There are the large overhead of block erase and page write operations in NAND flash memory, though it has low power consumption, cheap prices and a large storage. Due to the physical characteristics of NAND flash memory, overwrite operations are not permitted at the same location, so rewriting operation require after erase operation. it cause performance decrease of NAND flash memory. Using SRAM buffer in traditional NAND flash memory, it can not only reduce effective write operation but also guarantee fast memory access time. In this paper, we proposed the small SRAM buffer management system for reducing overhead of NAND flash memory, that is, erase and write operations. The proposed buffer system in a NAND flash memory consists of two parts, i.e., a fully associative temporal buffer with the small fetching block size and a fully associative spatial buffer with the large fetching block size.

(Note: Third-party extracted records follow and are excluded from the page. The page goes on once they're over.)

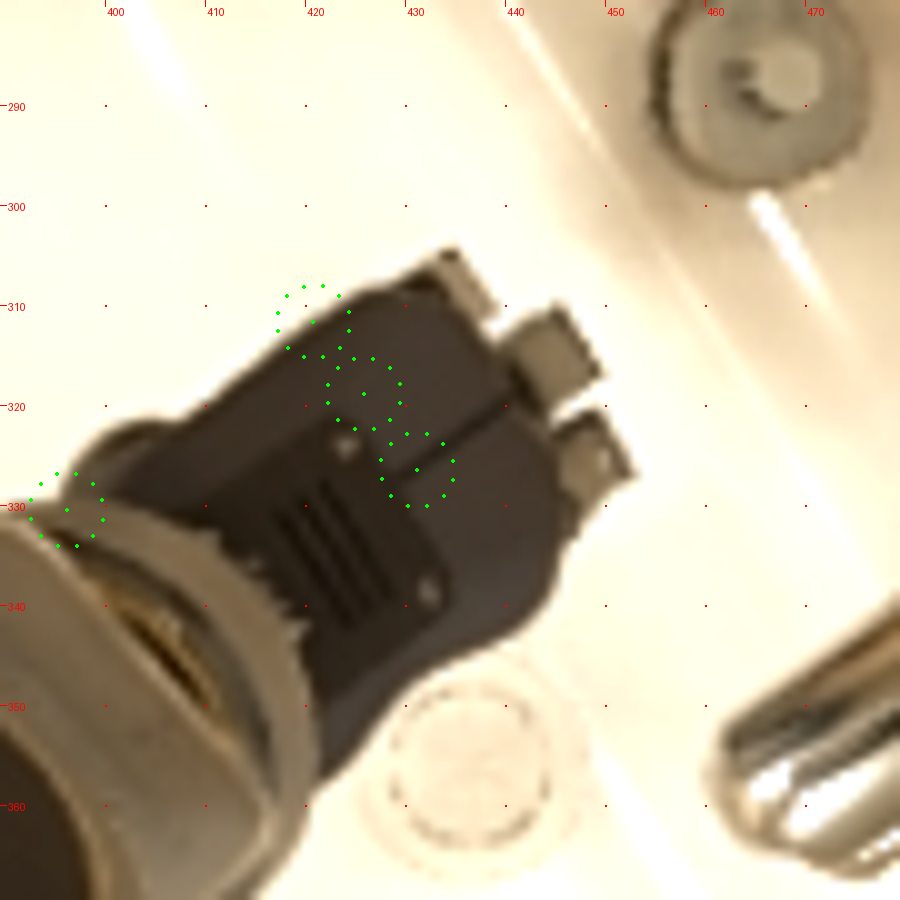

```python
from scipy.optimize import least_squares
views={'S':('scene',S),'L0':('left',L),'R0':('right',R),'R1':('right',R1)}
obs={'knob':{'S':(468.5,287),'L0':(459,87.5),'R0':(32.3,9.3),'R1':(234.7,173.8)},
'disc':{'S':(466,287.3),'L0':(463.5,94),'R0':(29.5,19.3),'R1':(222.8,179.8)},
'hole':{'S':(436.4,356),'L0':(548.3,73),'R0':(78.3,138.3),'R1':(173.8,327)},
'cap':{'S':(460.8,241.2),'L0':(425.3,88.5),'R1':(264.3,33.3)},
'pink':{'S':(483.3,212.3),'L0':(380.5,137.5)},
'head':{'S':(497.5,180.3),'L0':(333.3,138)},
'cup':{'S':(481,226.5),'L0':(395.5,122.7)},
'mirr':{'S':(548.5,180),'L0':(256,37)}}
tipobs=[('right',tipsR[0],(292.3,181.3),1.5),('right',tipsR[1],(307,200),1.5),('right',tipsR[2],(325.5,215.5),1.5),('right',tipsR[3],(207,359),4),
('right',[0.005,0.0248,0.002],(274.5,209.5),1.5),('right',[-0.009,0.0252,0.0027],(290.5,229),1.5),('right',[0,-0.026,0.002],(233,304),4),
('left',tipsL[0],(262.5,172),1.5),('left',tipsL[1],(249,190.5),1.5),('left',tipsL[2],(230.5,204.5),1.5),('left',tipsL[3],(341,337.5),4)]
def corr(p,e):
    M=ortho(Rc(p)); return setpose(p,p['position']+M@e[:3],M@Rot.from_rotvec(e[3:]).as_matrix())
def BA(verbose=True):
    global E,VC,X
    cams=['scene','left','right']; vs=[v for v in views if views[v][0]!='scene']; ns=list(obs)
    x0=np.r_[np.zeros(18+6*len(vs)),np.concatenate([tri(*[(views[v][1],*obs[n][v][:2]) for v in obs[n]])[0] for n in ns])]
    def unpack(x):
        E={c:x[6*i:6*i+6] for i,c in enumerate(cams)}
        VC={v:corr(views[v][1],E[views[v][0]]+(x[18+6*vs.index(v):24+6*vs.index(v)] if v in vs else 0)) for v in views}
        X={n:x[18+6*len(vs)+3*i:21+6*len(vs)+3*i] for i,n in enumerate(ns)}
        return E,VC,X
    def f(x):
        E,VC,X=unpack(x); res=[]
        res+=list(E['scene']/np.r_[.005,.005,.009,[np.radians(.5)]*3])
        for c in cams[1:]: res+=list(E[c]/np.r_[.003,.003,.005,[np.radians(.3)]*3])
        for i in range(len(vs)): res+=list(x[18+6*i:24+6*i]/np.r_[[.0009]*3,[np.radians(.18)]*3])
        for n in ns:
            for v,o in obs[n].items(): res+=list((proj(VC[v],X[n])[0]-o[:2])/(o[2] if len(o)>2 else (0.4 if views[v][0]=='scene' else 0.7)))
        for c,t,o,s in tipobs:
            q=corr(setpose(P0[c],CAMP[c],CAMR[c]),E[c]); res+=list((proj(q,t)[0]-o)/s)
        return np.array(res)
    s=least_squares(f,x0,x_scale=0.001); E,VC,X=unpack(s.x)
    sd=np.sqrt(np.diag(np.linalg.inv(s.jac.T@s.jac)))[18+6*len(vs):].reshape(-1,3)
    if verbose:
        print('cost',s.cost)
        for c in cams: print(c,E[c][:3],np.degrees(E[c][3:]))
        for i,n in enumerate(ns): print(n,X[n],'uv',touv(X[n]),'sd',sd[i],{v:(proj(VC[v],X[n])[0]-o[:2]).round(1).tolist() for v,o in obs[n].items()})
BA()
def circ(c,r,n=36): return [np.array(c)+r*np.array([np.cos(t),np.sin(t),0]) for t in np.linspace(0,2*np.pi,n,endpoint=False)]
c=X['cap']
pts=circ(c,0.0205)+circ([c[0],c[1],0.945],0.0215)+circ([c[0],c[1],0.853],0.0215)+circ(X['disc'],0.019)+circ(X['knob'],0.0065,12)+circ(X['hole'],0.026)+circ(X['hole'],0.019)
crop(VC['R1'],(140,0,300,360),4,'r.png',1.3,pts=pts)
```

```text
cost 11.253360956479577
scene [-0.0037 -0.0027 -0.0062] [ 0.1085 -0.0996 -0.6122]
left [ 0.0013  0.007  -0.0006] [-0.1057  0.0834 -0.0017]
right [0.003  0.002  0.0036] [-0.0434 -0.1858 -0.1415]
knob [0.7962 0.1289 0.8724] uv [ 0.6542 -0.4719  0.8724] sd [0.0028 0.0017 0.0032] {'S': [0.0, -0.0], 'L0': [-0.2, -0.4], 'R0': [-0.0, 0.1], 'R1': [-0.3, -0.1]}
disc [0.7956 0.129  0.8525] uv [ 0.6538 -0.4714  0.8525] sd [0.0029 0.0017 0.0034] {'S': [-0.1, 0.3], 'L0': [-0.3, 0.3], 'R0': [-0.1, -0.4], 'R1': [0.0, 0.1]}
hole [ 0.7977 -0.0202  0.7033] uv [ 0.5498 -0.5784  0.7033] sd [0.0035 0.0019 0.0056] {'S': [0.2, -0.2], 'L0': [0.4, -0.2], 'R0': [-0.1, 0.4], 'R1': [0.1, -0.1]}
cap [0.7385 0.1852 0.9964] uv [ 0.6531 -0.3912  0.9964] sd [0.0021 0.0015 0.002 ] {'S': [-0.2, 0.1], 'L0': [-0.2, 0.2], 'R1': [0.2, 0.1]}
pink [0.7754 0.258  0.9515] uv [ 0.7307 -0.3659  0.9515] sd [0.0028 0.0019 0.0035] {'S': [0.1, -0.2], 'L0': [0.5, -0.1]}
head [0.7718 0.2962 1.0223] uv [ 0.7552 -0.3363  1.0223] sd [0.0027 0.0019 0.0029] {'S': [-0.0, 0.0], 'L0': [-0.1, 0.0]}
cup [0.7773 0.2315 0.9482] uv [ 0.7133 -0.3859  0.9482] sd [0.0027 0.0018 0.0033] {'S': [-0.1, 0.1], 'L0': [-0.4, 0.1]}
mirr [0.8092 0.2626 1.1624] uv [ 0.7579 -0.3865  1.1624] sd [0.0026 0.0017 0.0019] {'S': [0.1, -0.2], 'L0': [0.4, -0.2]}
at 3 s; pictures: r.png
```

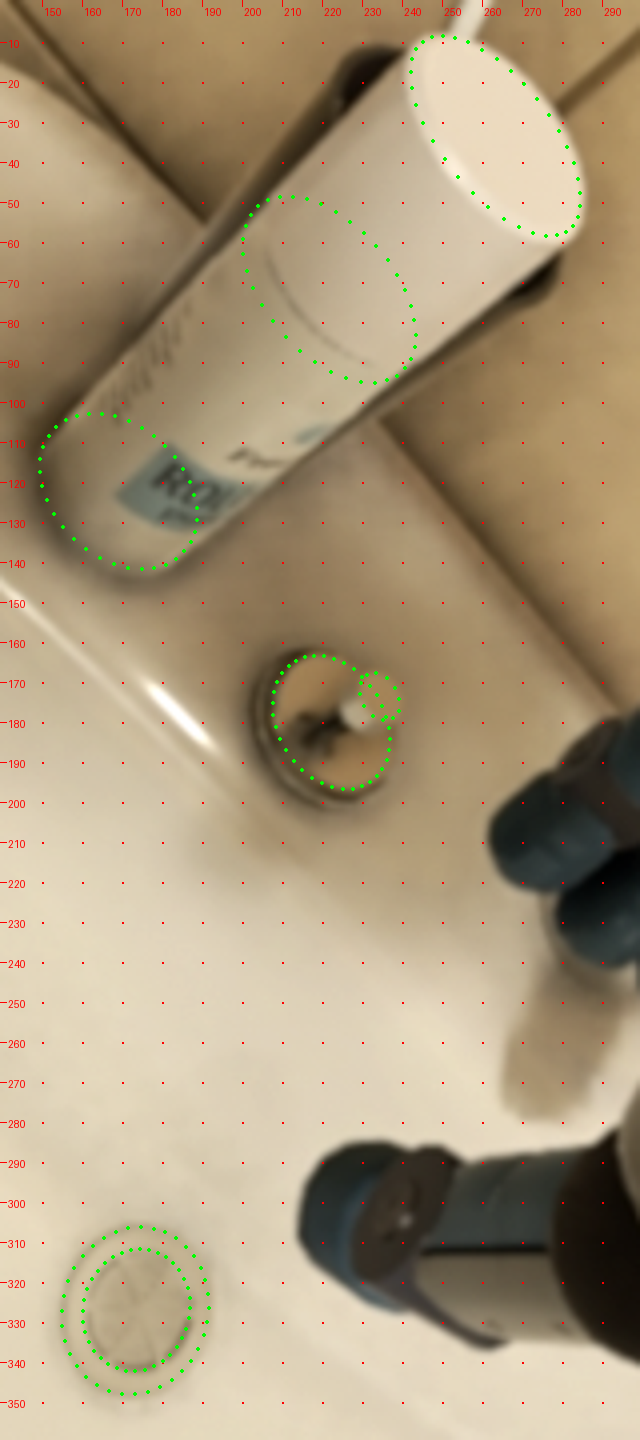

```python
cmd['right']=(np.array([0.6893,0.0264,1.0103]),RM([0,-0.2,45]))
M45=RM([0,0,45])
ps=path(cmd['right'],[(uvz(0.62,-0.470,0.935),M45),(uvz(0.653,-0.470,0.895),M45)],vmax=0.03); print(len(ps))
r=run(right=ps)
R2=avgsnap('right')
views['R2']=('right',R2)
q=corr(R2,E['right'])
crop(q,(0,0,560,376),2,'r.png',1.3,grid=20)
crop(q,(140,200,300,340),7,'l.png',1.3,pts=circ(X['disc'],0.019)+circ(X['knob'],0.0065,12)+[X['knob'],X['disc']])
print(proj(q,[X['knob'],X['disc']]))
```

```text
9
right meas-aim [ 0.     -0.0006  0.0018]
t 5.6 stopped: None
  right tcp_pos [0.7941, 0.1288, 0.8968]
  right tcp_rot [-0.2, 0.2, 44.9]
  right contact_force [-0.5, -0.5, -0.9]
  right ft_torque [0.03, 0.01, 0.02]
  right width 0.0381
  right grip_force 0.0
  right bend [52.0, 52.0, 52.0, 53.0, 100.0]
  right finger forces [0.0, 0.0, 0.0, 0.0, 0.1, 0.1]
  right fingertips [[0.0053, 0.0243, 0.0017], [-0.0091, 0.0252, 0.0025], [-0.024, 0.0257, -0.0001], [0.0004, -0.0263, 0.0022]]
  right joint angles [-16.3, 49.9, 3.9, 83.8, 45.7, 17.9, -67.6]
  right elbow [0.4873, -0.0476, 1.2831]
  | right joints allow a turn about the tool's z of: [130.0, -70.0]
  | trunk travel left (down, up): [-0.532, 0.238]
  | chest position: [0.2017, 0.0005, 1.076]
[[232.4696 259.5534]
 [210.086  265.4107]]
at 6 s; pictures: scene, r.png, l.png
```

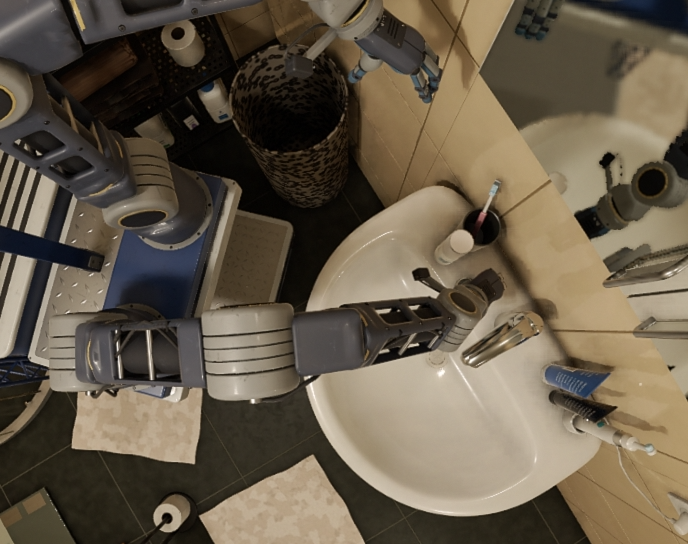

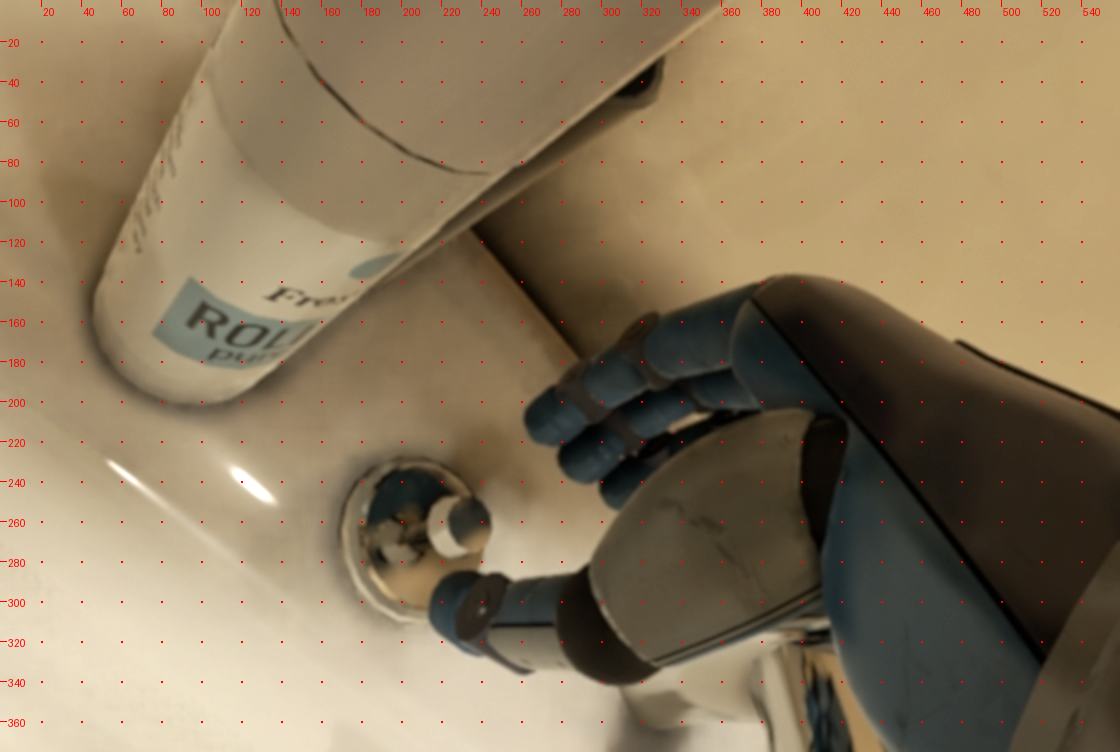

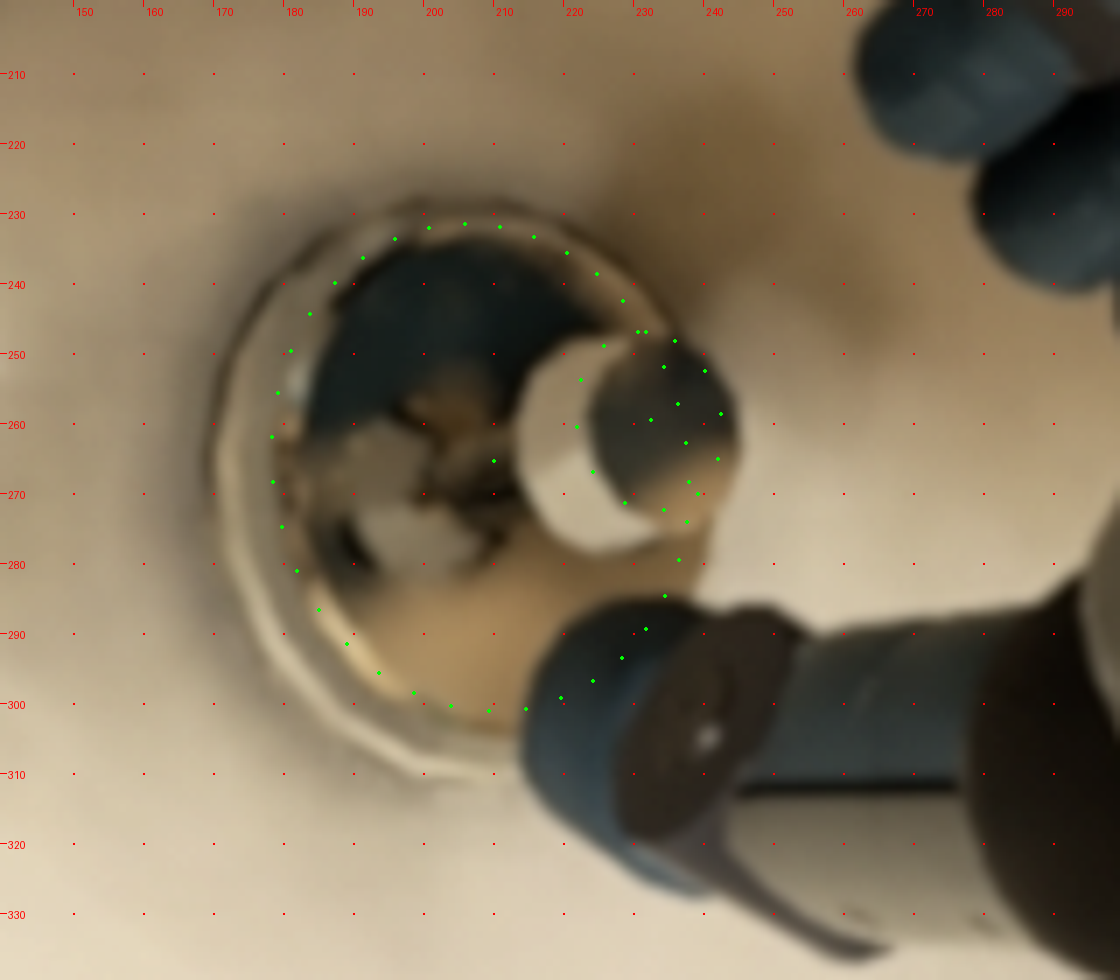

The temporal buffer have small fetching blocks that referenced from spatial buffer. When it happen write operations or erase operations in NAND flash memory, the related fetching blocks in temporal buffer include a page or a block are written in NAND flash memory at the same time. The writing and erasing counts in NAND flash memory can be reduced. According to the simulation results, although we have high miss ratios, write and erase operations can be reduced approximatively 58% and 83% respectively. Also the average memory access times are improved about 84% compared with the fully associative buffer with two sizes.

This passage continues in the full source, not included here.